Parmi les ambiguïtés énoncées par Jésus on rapporte souvent celle-ci : « N’allez pas croire que je sois venu abolir la Loi ou les Prophètes : je ne suis pas venu abolir, mais accomplir. Car je vous le dis, en vérité : avant que ne passent le ciel et la terre, pas un i, pas un point sur le i, ne passera de la Loi, que tout ne soit réalisé » (Mt 5 ; 17, 18). On en conclut que Jésus aurait approuvé, comme aujourd’hui Benoît XVI, la totalité des intentions et des actes du Dieu de l’AT, dont les plus épouvantables massacres. Sans trop entrer dans les détails il me semble intéressant de relever, dans une autre Bible, une traduction différente du même passage que celui qui est pris, ci-dessus, dans la Bible de Jérusalem de 2001. La Bible Osty rapporte (en 1973) que Jésus dit n’être pas « venu renverser mais compléter », ou n’est pas venu « abroger mais parfaire » et elle avertit dans une note qu’il vaut mieux éviter l’expression «  abolir mais accomplir » parce que « ce dernier mot » est « amphibologique ». Une autre note précise que Jésus « interprète, approfondit, amplifie, modifie et même contredit « ce qui a été dit aux anciens ».

 

Cette ambiguïté, ce possible double sens et cette possible « contradiction », par Jésus, de l’enseignement « du Dieu de l’AT » devraient encourager les pacifistes catholiques à résister aux théologiens papistes, refuser d’entrer dans leur jeu, et dénoncer sans retenue leur énorme tricherie qu’ils qualifient de « bonne interprétation », cette tricherie que réanime Benoît XVI pour faire reculer sa religion et les religions en général vers les anciennes sources dogmatisées de leur violence.
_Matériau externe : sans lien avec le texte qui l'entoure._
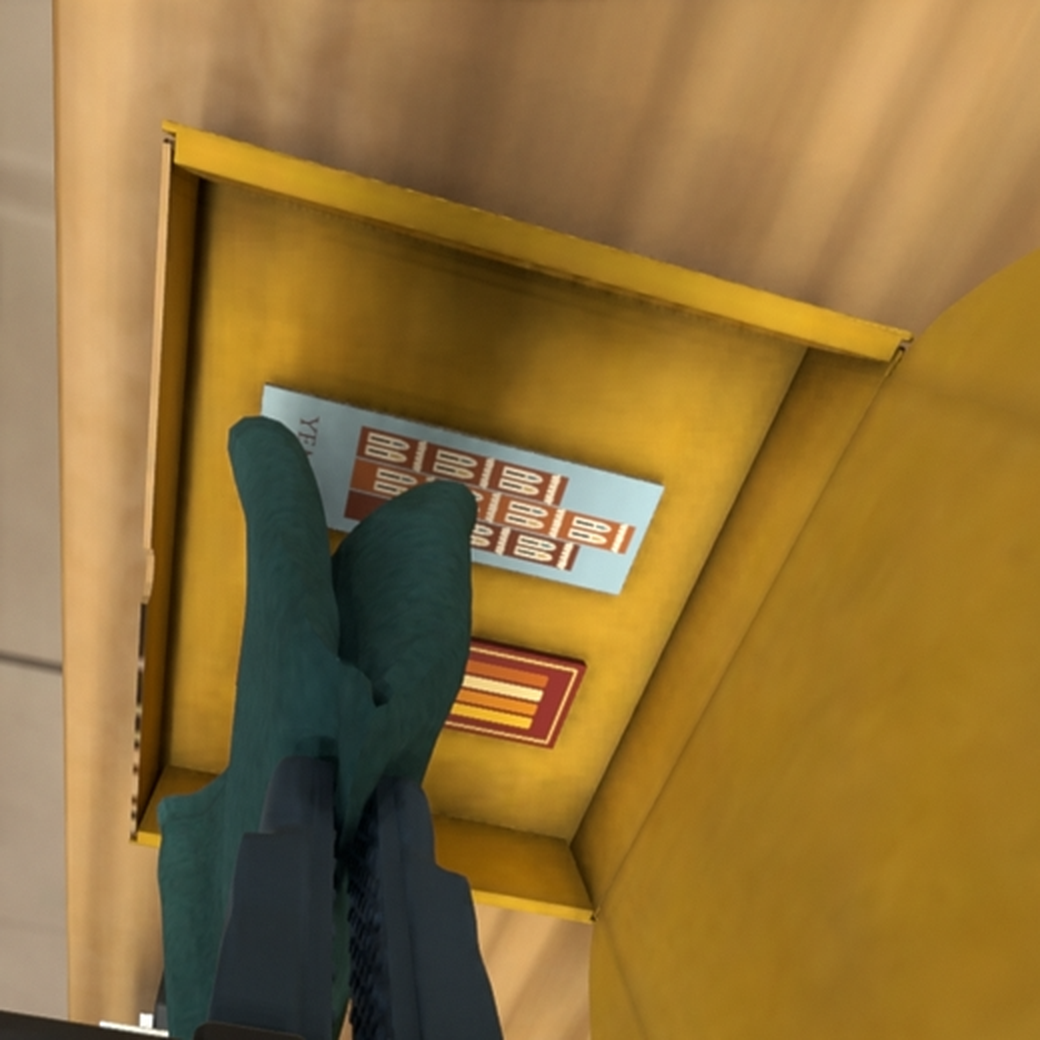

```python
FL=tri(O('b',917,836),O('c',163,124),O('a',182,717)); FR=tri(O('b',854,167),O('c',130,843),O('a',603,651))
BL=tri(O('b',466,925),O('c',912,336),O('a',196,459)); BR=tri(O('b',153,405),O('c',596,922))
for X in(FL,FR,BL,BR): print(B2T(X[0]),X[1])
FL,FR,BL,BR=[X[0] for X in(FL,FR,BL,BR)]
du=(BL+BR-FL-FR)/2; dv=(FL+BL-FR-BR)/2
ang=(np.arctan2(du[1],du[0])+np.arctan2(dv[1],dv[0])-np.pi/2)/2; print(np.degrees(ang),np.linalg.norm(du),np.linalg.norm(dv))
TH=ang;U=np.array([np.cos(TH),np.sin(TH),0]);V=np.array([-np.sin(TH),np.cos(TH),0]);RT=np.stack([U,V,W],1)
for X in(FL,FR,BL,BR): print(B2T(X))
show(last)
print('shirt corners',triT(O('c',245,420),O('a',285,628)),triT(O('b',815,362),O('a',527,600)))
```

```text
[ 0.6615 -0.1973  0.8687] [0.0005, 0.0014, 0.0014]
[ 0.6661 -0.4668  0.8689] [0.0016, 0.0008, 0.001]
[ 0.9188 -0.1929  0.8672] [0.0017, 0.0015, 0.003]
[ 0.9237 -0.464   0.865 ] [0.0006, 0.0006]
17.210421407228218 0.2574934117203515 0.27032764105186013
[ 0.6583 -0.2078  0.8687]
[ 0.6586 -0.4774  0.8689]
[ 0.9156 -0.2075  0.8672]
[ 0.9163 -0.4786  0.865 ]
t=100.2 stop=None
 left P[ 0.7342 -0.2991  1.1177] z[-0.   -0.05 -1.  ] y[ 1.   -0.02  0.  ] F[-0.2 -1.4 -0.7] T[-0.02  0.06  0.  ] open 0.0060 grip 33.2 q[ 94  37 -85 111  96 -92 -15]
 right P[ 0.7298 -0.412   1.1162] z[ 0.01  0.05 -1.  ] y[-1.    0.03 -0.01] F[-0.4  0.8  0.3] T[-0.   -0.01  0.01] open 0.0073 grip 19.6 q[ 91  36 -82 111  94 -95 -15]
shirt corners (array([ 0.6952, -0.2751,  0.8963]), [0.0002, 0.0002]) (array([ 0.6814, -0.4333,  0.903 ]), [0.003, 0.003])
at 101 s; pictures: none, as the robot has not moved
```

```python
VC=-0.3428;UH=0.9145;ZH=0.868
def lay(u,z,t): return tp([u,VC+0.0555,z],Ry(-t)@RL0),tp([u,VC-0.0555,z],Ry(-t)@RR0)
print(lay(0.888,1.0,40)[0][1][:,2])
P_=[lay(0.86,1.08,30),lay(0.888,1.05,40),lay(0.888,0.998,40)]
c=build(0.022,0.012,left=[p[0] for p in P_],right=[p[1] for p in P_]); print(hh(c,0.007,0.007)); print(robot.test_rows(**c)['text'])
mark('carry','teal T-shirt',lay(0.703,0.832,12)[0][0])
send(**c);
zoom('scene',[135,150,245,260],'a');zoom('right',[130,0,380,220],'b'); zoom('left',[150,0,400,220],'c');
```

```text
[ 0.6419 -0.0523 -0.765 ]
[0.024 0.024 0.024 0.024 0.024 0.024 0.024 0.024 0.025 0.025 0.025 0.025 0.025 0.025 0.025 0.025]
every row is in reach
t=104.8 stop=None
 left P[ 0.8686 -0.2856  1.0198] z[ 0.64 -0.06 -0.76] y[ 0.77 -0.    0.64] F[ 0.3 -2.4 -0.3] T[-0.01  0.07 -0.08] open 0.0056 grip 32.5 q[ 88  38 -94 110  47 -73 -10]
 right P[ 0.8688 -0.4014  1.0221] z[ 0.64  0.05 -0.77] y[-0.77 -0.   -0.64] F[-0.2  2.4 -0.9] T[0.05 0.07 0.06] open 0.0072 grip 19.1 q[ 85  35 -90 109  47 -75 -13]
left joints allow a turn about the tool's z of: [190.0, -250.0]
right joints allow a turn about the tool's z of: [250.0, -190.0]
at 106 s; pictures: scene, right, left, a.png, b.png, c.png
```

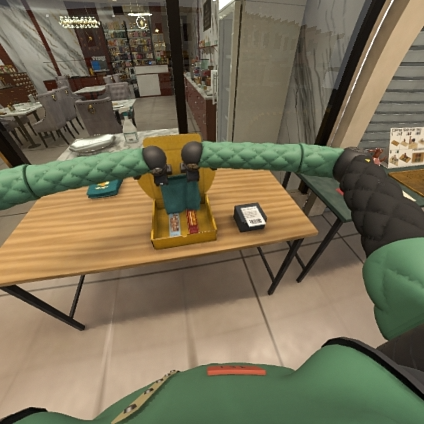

Alors qu’il est plus que jamais nécessaire de s’en débarrasser !

 

On peut faire ici un parallèle entre les deux attitudes, religieuse et profane, qui nous éloignent de l’accomplissement de cette nécessité : le pouvoir temporel catholique efface les avancées précédentes vers la théologie non-violente en même temps que le pouvoir politique détruit les acquis républicains qui protégeaient la société profane de la violence religieuse. "" (voir texte au lien ci-dessous)

 

http://blog.sami-aldeeb.com/2011/09/18/benoit-xvi-premier-responsable-de-la-violence-religieuse/

 

Plutôt que de s’acharner à justifier encore aujourd’hui la prétendue volonté de violence de Dieu - qui fait durer la très concrète barbarie religieuse et interdit la pacification du monde - les responsables des religions devraient la rejeter très clairement avec la plus grande fermeté.

 

Et, répétons-le inlassablement, les gouvernants laics devraient exiger qu’ils le fassent avant de leur accorder le droit d’exercer leur religion.